第六節 晚泊孤舟古祠下,滿川風雨看潮生(1 / 2)

淮中晚泊犢頭

宋代·蘇舜欽

春陰垂野草青青,時有幽花一樹明。

晚泊孤舟古祠下,滿川風雨看潮生。

(一)

川蜀聖地出名士。黃昏斜陽殘照時,蘇州滄浪亭裏觥籌交錯,吟詩誦書,談笑風生。淮中河畔的夜幕星光燦爛,漂泊在長夜裏的行舟人會想起白日裏青青野草,幽幽花陰間,歎然亂世之中這份清幽陪伴,滌蕩至靈魂的深處。

若非泛舟淮河江畔,或許蘇舜欽不曾有機會遙望這清曠悅目,生意盎然的美景;若非薄暮時的那場及時春雨,潮猛海闊的激揚畫麵也難入眼簾。飄零一世,回想起政治仕途中積壓了太多的陰鬱和挫敗,不如放慢追逐的腳步,在這種悠閑從容,超然物外的心境和風度中放達人生,以昂揚的姿態舒展愛國豪情。

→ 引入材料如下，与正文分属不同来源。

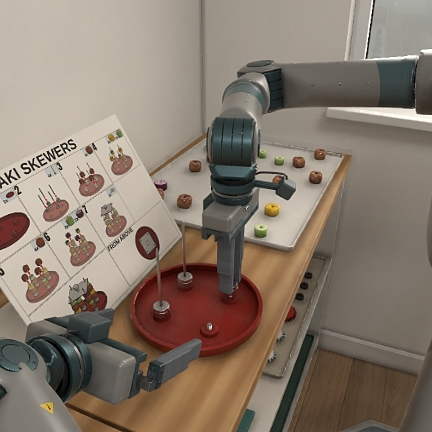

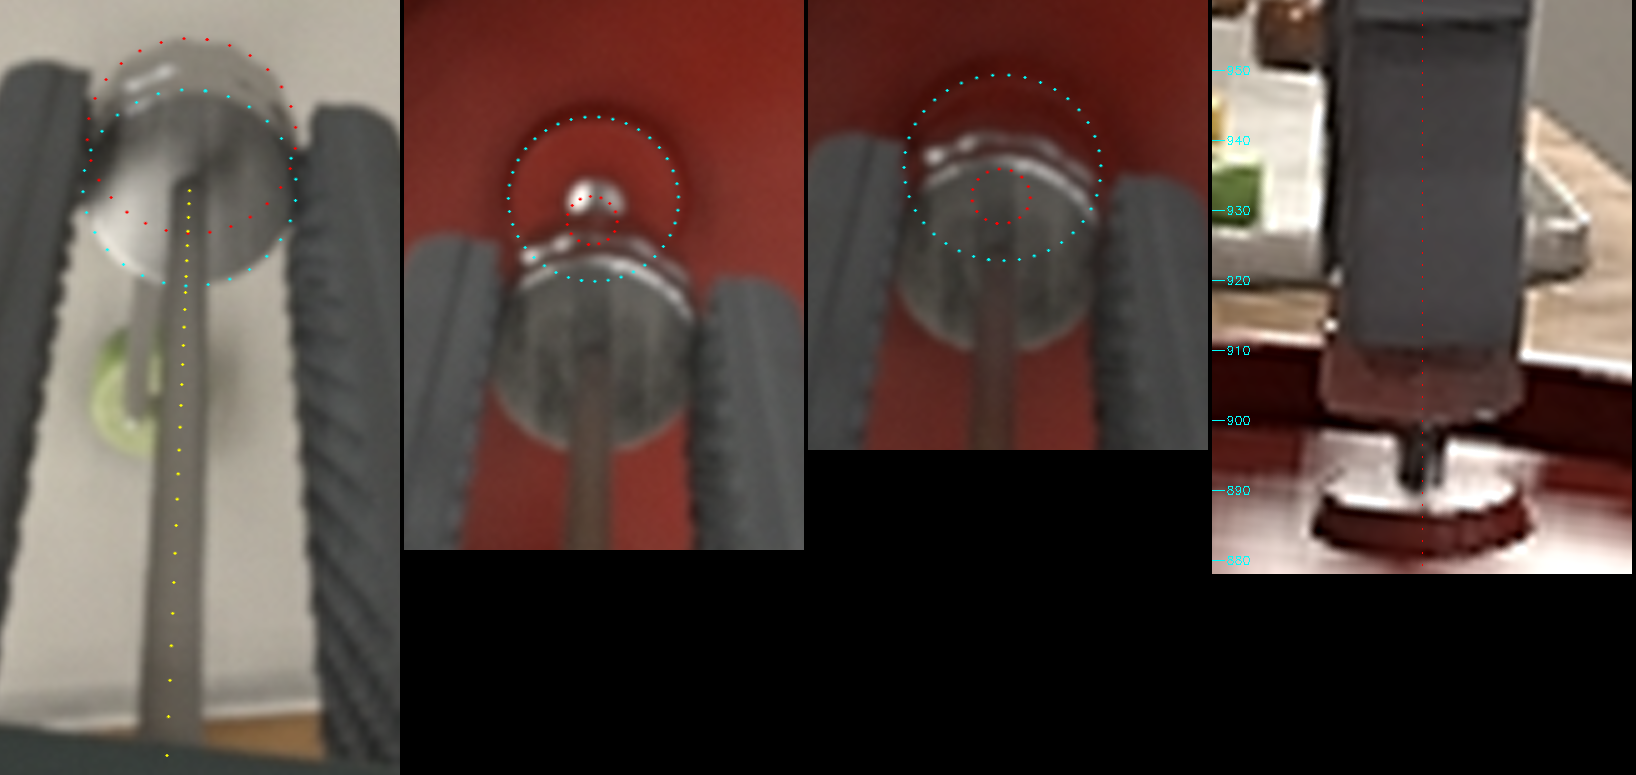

行舟淮河上眺望到兩岸野色,春雨欲近,陰暗的天空像一層薄紗籠罩在青青草色之上,淡灰色的天際與清新曠目的野色相襯,美不勝收。一樹高花明遠村,兩岸的幽花層層倒退,時而穿插顯現翠碧的青樹,清絕可愛。

動船則有動船的生機,泊舟亦有泊舟樂趣。待到夜幕緩緩落下,停舟古祠旁,放眼遠望水上的景物,積聚已久的風雨終於噴薄而出,潮水隨著春雨漸升漸平,一幅喧騰動蕩的夜雨圖在詩人的筆下躍然而出。

每一個視角的定格都是一幅妙趣橫生的寫意風景畫,靜態的描摹中滲透著動態的神韻,喧動的感覺中又給人莫名的寂寥。

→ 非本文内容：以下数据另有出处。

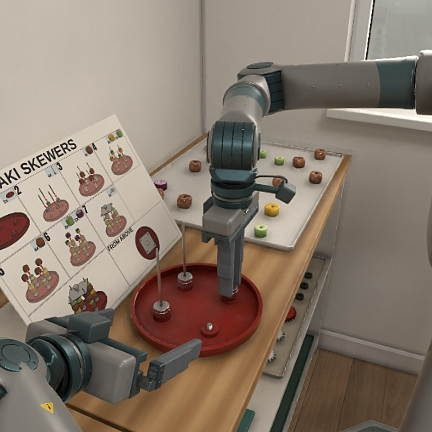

隨意渲染的一點幽花春潮,在這流淌的數十字中已然化作了禪機哲理,給人以獨特情感體驗。花是“幽”花,樹是“一”樹,舟是“孤”舟,祠是“古”祠,看似漫不經心的一瞥,卻映照出滄浪翁心頭的千思萬慮。

蘇舜欽的曠達激昂向來為人所道,正如梅堯臣在詩中所讚:“其人雖憔悴,其誌獨昂昂。”在理學強勢鉗製下的北宋王朝,這樣的人生必然飽受挫敗,滄桑洗禮下難免苦悶激憤,唯有徜徉在天地間的山川自然,才能忘懷榮辱悲辛,舔舐孤獨之美,抵達至善至高的生命超然境界。

(二)

夜泊孤舟,別有洞天。命運的沉浮輾轉在詩人的筆下,一目目春江花月景消融在兩岸,一抹永恒的記憶;春潮野渡,別樣情懷,蘊含在詩情中的思想情感為自然的晴雨賦予了新的的含義。一首《淮中晚泊犢頭》窺視著詩人靈魂深處的秘密,昭示著人性本真的堅忍。

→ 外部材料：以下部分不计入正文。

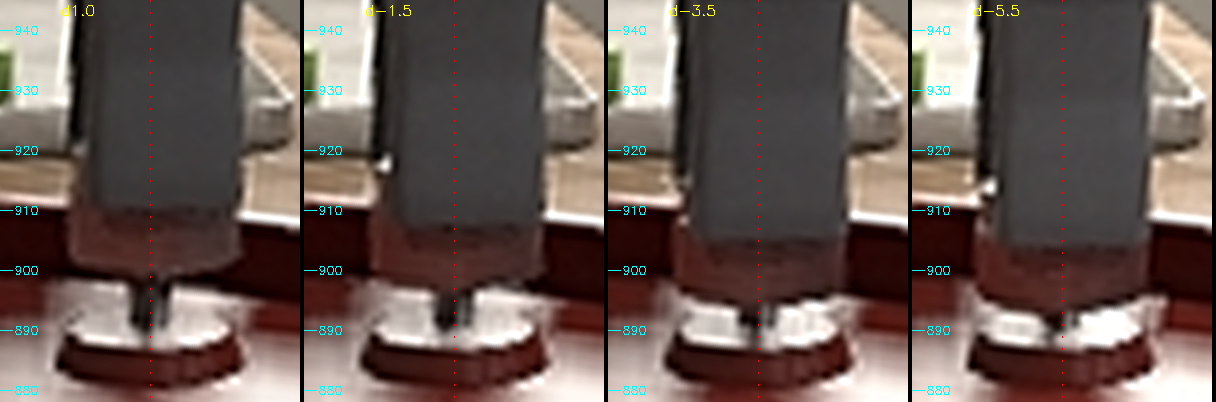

孤舟漂泊,蕩漾起光陰的漣漪。忽憶起那年滄浪翁血氣方剛,年少輕狂,不顧流俗恥笑,一違當朝主流,和穆修一同提倡古文,立誌革新。以書佐酒的豪情和直率性情仍躍然眼前,其放達情懷必然預示著非同尋常的生命的精彩。

對詩歌的熱情折射在對政治的激情上,蘇舜欽首先做的就是抨擊時弊,要求革新的戰鬥性姿態自然引發了眾多保守的權貴世族不滿。正欲大幹一番的青年才華尚未來得及施展,便在政治鬥爭中遭受敵黨打擊。

仕途未穩,就被削籍為民,對於一個滿懷報國雄心的儒士來說,猶如晴天霹靂。貶黜的痛苦並沒有壓倒蘇翁的靈魂,縱然懷著英雄抱負仍然能夠在個人與國家之間找到微妙的平衡。他憤然離京後於蘇州修建滄浪亭,將一腔熱血附於野景閑情,任身世浮沉,觀潮起潮落,泰然對待滿川風雨的洗禮。